P10: short 5c section takes you to the top of the 2nd pillar, short arete follows with one of those gaps that you have to downclimb into then stem across before restablishing yourself on the next section preceding the chains...quite exposed on second, Bernard could have made it a little less spicy but didn't want to spoil the fun. 15m/20m rappel, P11 at 4c/5a we skipped by walking along the base of the arete to a bolt.
At this point the equippers much have smoked a few cones and drank their remaining beer because the grading interpretation goes down the toilet. P12/13 I did P12 supposedly 5b but more like 4c and easily protected with a sling or 2. Bernard did P13 and with its 3 bolts it seemed overprotected, we settled on 4c for that pitch. P14: “6a” no bolts but a crux section that is protectable with a tied off sling and a few metres later a #1 LinkCam followed by a cruise on small cracks and lichen covered sections where nuts are easily placed every 10m or so, probably 5b.

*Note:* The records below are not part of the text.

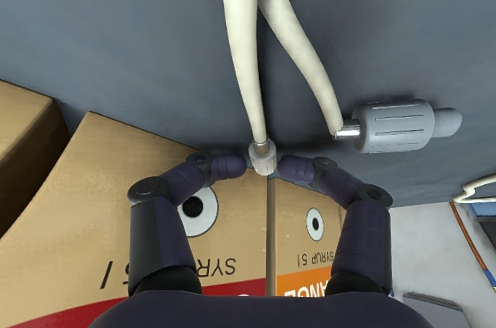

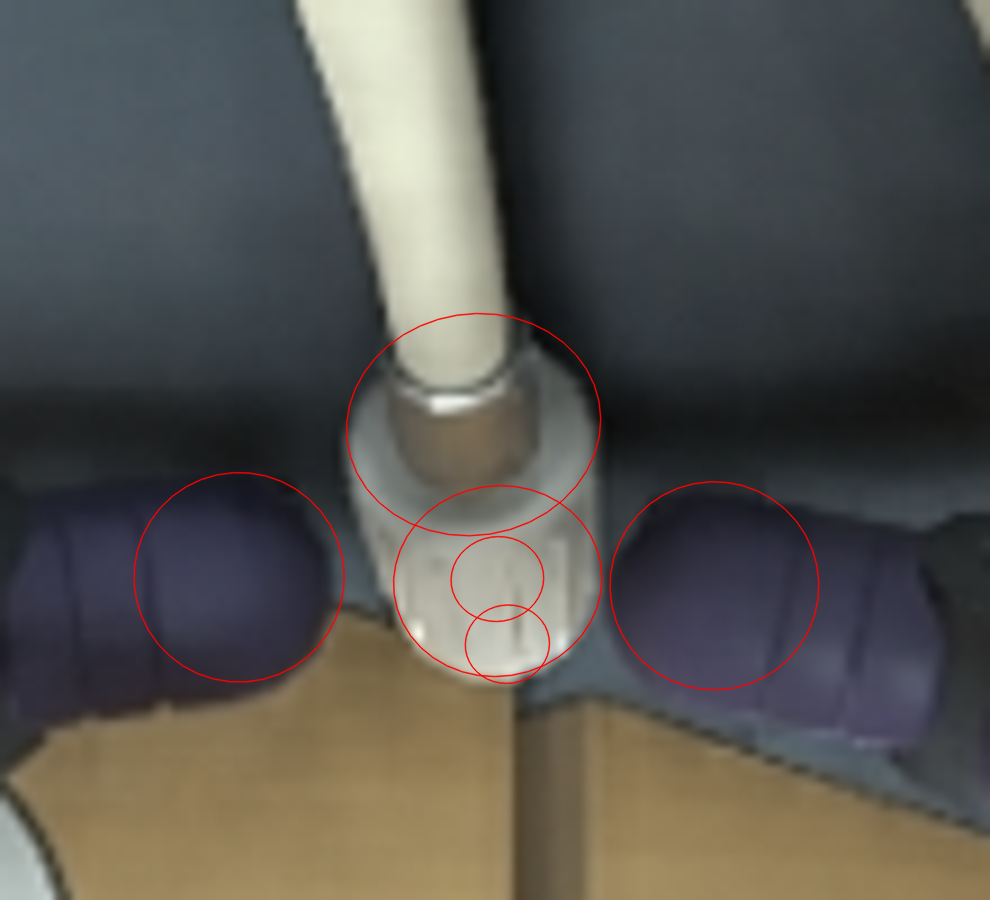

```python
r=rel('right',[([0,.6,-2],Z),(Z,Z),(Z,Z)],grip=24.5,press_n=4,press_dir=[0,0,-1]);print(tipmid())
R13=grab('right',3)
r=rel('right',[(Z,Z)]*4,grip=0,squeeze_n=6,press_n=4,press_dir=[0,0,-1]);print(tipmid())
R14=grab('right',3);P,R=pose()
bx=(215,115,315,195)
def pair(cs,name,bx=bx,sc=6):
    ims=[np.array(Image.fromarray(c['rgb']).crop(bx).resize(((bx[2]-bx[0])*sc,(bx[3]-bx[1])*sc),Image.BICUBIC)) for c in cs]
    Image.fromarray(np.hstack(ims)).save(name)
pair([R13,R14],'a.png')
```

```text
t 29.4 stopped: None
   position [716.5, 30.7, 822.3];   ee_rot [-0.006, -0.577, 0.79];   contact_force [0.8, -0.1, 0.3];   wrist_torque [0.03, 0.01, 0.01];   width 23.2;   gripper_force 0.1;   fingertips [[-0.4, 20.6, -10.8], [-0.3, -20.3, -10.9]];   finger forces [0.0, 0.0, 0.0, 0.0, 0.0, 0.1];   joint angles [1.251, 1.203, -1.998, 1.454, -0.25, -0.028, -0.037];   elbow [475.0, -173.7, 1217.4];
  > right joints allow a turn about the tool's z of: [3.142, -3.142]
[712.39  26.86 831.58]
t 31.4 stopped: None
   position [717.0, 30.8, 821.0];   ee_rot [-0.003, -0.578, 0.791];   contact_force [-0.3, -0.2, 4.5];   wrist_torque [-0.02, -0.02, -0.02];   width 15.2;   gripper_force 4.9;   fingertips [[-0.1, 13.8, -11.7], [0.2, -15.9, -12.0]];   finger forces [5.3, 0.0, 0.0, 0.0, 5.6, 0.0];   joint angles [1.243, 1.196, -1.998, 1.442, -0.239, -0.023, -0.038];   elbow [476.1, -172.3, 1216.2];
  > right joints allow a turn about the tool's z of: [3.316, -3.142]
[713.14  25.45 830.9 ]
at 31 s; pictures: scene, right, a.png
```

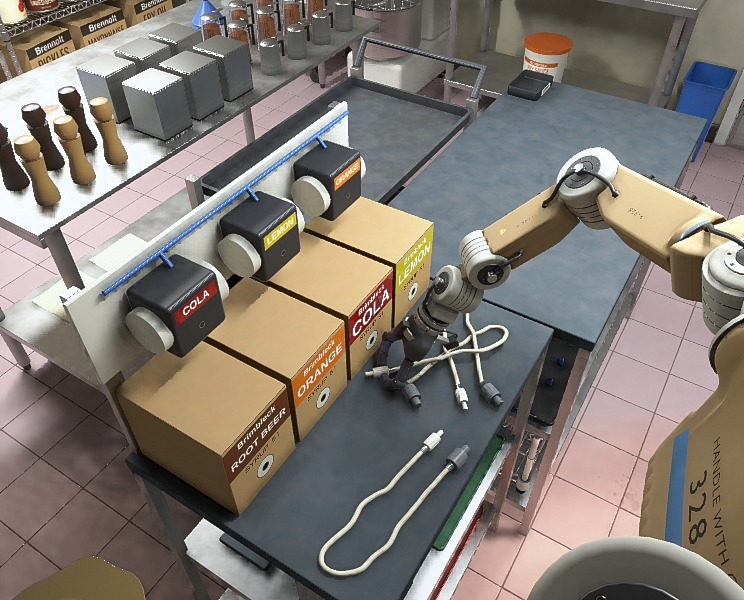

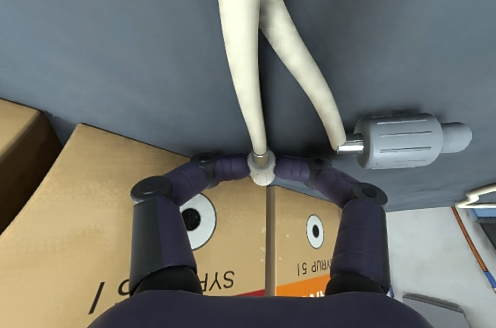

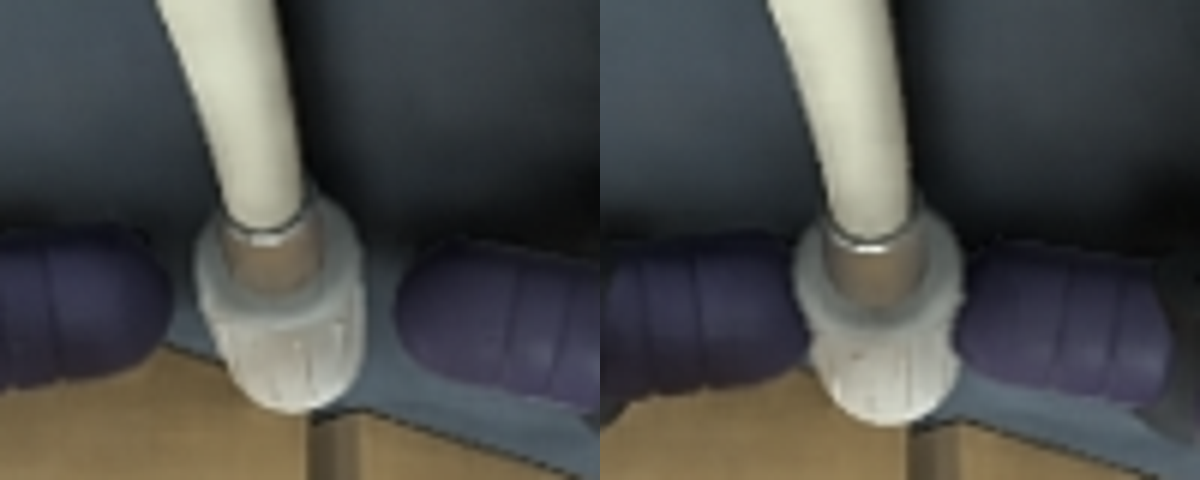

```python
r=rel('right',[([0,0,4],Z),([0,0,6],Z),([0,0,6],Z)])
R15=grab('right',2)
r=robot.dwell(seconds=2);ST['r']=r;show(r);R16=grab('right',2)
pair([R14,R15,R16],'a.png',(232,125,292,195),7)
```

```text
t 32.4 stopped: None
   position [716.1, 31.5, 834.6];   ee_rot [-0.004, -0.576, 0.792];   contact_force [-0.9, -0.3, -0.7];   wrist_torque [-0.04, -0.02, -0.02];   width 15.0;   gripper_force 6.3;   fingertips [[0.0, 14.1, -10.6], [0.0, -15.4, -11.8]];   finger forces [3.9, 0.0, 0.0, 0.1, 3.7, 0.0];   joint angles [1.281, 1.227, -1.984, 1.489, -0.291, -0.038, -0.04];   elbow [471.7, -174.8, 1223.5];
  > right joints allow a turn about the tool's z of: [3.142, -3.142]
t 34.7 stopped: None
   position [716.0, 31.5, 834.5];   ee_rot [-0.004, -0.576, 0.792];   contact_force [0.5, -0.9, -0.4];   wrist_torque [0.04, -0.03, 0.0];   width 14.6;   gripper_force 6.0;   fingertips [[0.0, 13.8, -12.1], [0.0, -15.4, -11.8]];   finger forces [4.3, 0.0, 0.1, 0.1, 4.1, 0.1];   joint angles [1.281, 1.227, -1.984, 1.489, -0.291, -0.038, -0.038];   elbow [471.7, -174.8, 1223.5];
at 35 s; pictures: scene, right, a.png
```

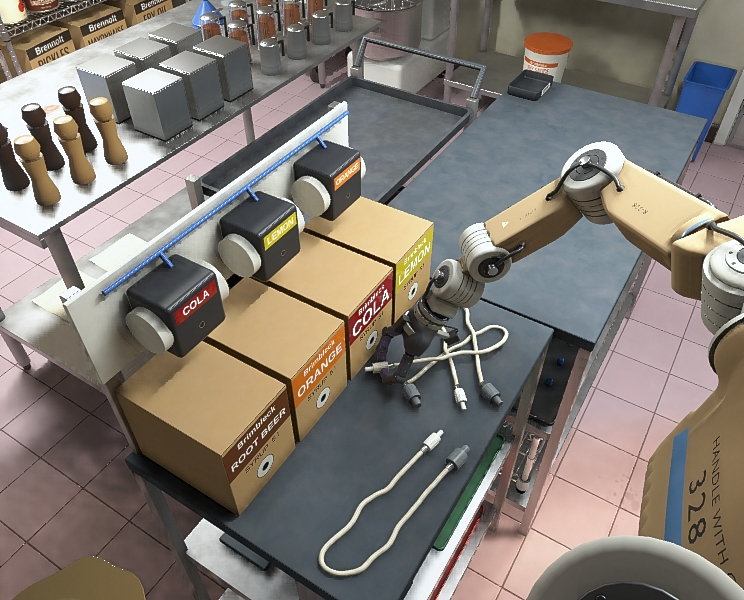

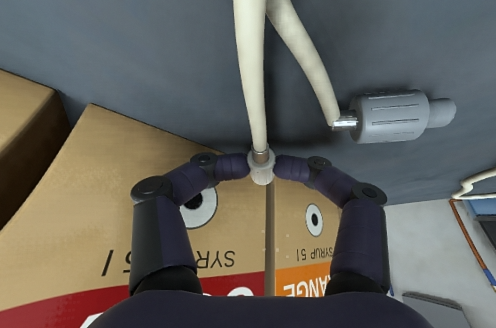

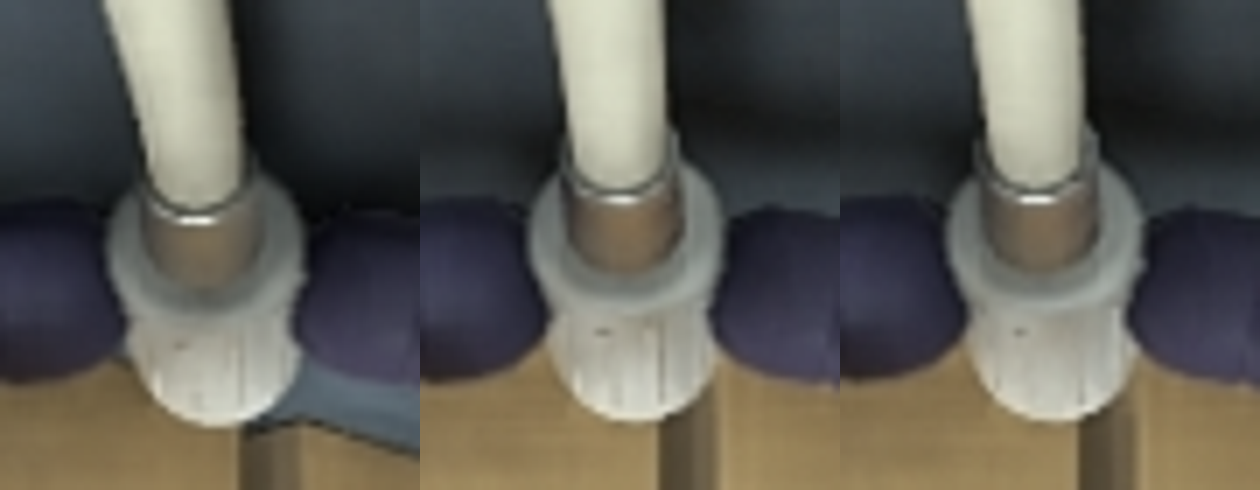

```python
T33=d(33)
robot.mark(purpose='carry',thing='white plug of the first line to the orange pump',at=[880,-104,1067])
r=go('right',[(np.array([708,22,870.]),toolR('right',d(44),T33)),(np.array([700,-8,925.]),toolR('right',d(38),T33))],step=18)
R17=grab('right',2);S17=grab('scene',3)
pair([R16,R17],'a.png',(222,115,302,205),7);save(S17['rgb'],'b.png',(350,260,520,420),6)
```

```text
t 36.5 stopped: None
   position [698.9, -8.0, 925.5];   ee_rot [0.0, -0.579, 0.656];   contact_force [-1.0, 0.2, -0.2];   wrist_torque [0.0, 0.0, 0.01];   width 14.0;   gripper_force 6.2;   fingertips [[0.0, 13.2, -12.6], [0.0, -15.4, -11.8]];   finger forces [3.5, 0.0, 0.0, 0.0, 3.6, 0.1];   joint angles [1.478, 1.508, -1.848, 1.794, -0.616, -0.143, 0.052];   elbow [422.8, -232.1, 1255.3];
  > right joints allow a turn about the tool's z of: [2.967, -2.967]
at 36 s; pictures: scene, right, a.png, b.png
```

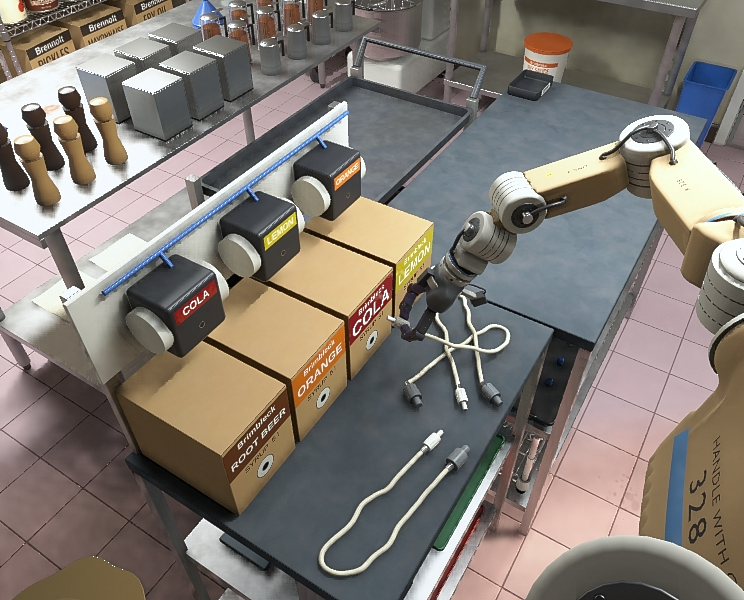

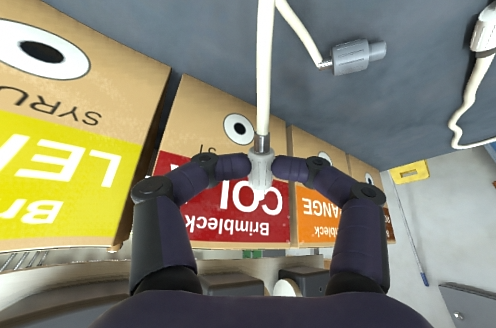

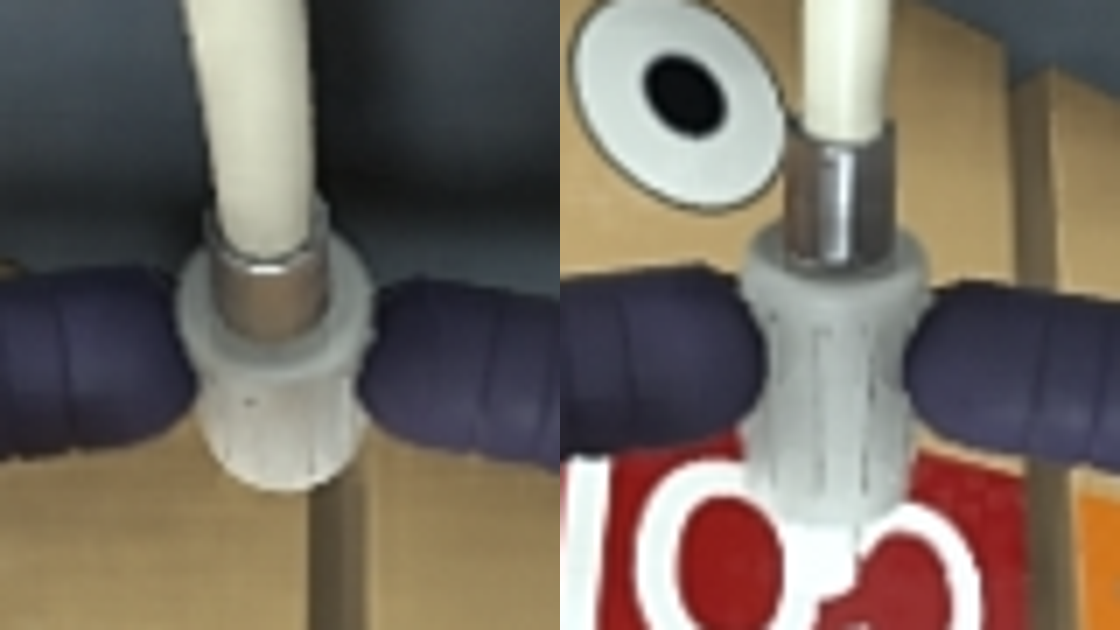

VERY windy at the tope, 2 x 25m abseils made on one doubled rope to try and reduce the risk of getting the ropes stuck...didn't get them stuck but they went laterally with the wind on the first abseil so I had an interesting time sorting out the mess. Steep, slippery walk off back to the base, saved Bernard when he lost his balance exiting the first couloir, could have been nasty.
Brilliant setting, the first 2 pillars are good climbing on great heavily weathered granite and despite the only moderately interesting summit pitches, the view from the top and subsequent ease of descent through having topped out makes it worthwhile. As has become customary: it ended in beers.